I just saw Spike Lee's movie "Bamboozled" a couple of nights ago.
I don't think there's anything comparable for Mexican-Americans to that movie. Maybe "Zoot Suit" qualifies, but this was a whole different level. It's like this: "Do the Right Thing" was a slap upside the head. (And a lot of people reacted just like that - "hey, don't slap me! I didn't pay seven dollars to be slapped upside the head!")
Bamboozled was like a punch in the stomach.
When you see the whole twin histories of African America laid out like that, it's stunning. The twin histories, meaning the actual history, and the cinema/tv/pop culture history. Seeing the lawn jockeys, the cast iron banks, the posters and film clips, and how much that dehumanized caricature still sticks with people. There are a lot of people who see all blacks through a filter that says "thug." Or "animal." Or "clown." And like any good brainwashing technique, if you're told for a hundred years that you're nothing but a caricature, you start to accept it.
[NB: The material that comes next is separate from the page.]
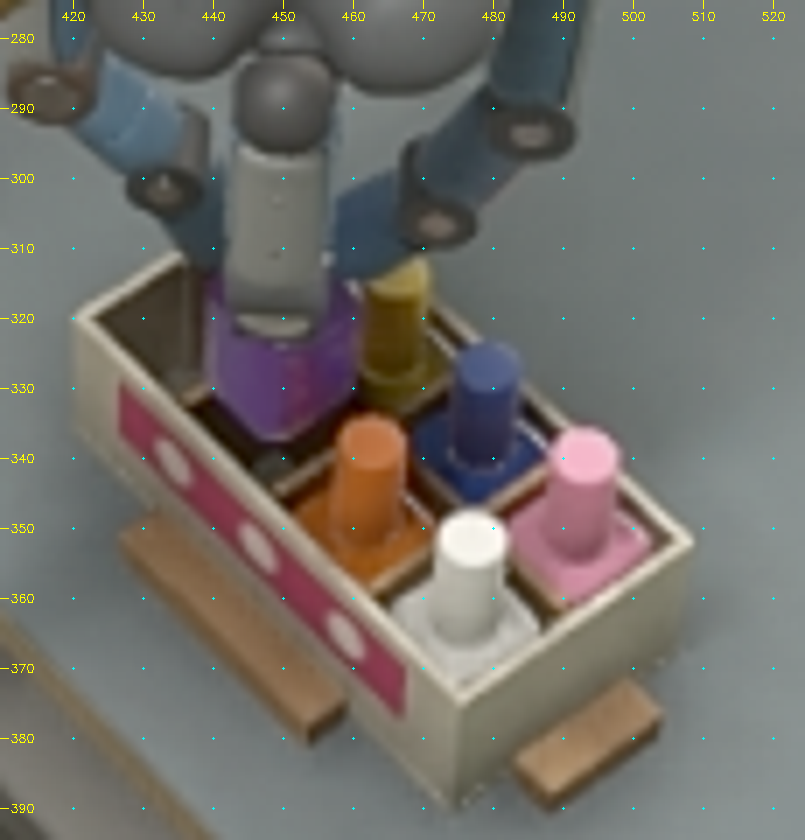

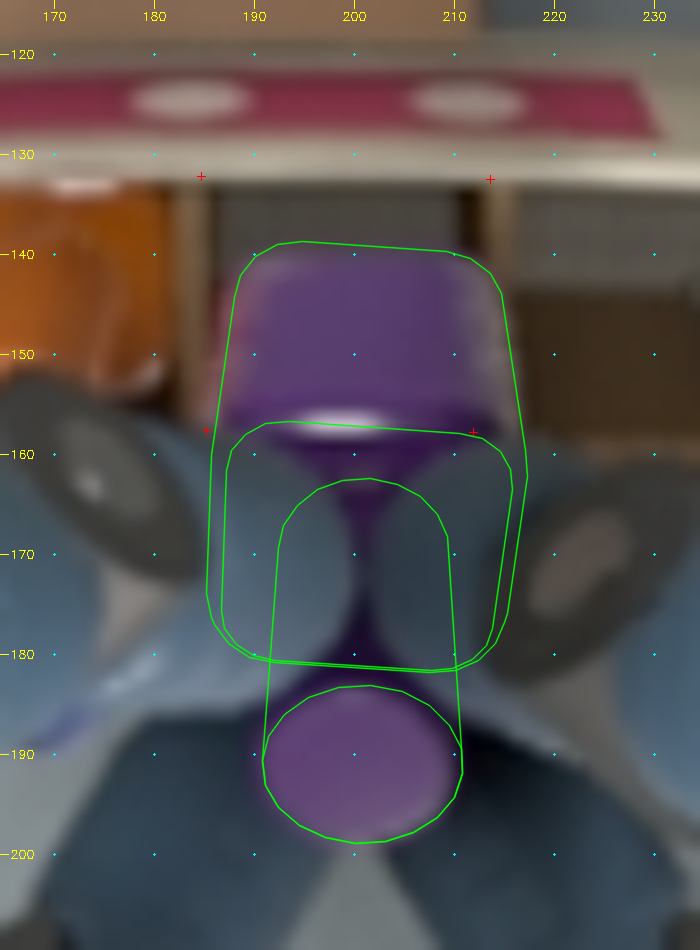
Live the caricature. Do what they expect. Amos and Andy. Method and Red. Dre and Snoop.
We got our own caricatures. I mean, Cheech Marin better be collecting hell of a lot of Chicano art. He's got a lot to make up for.
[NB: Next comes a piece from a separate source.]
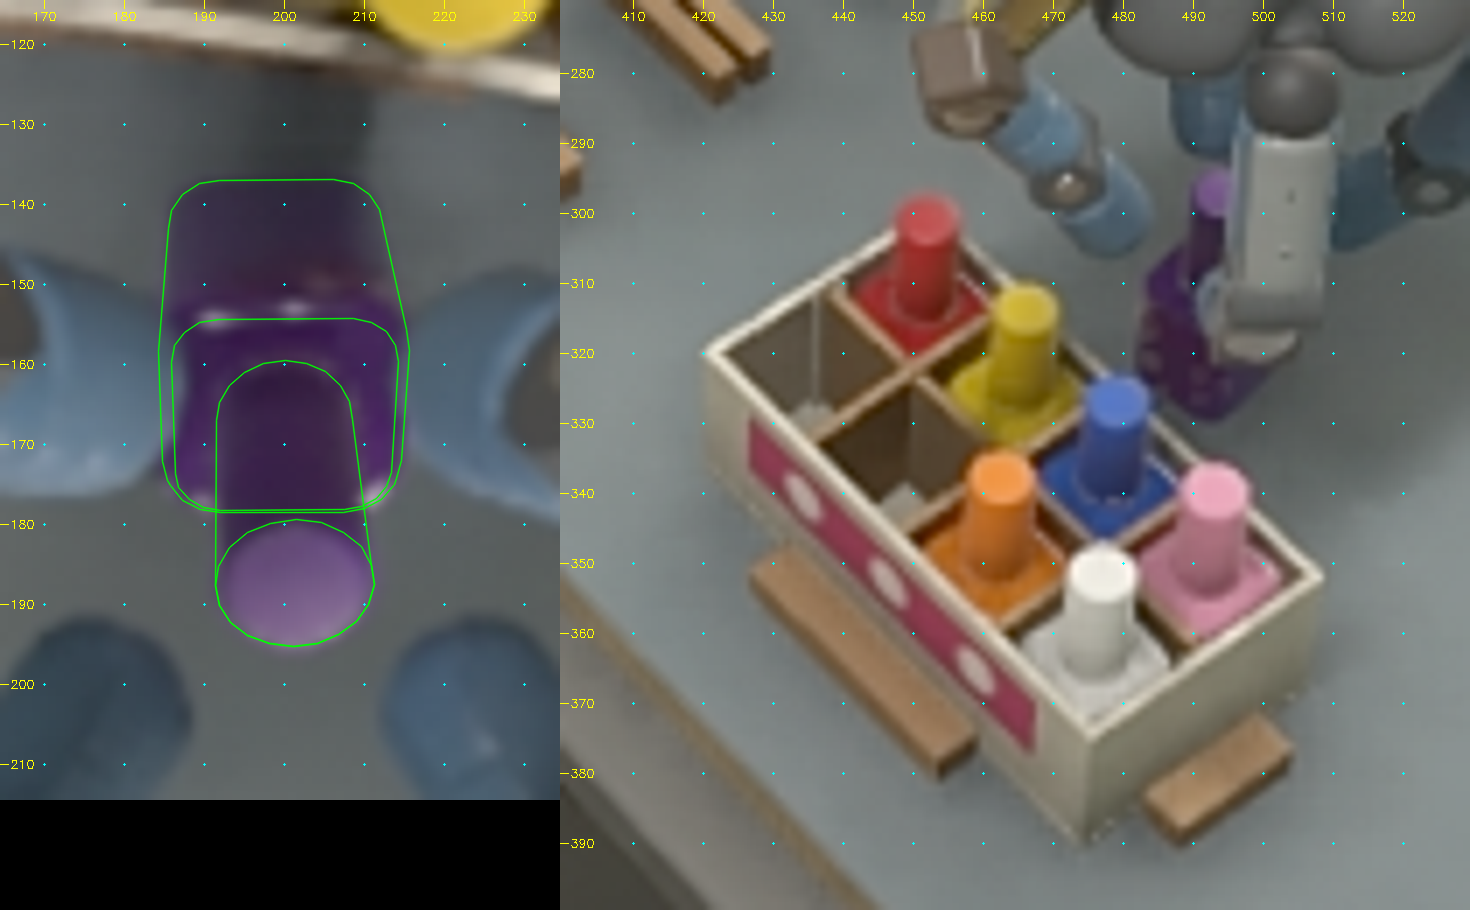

My identity: I'm a middle-class second-generation Mexican-American. Mexican father, French-Canadian mother. So I claim latino (I don't claim "hispanic" unless I have to, because Hispanic is a made-up word that just sounds silly.) I think I see things more as a mixed-race American than as a latino, truth be told.
So I wasn't watching "Bamboozled" from the perspective of my culture being disrespected. It was more like watching a documentary on cultural assassination. I was watching the whole history of this country, how it can destroy an entire people.
I was reading a news magazine that had an article about "The Alamo" movie. Shame on anyone who saw that movie. The title of this article was "Mexicans? Bring 'em on!"
I can't believe someone didn't get fired over that.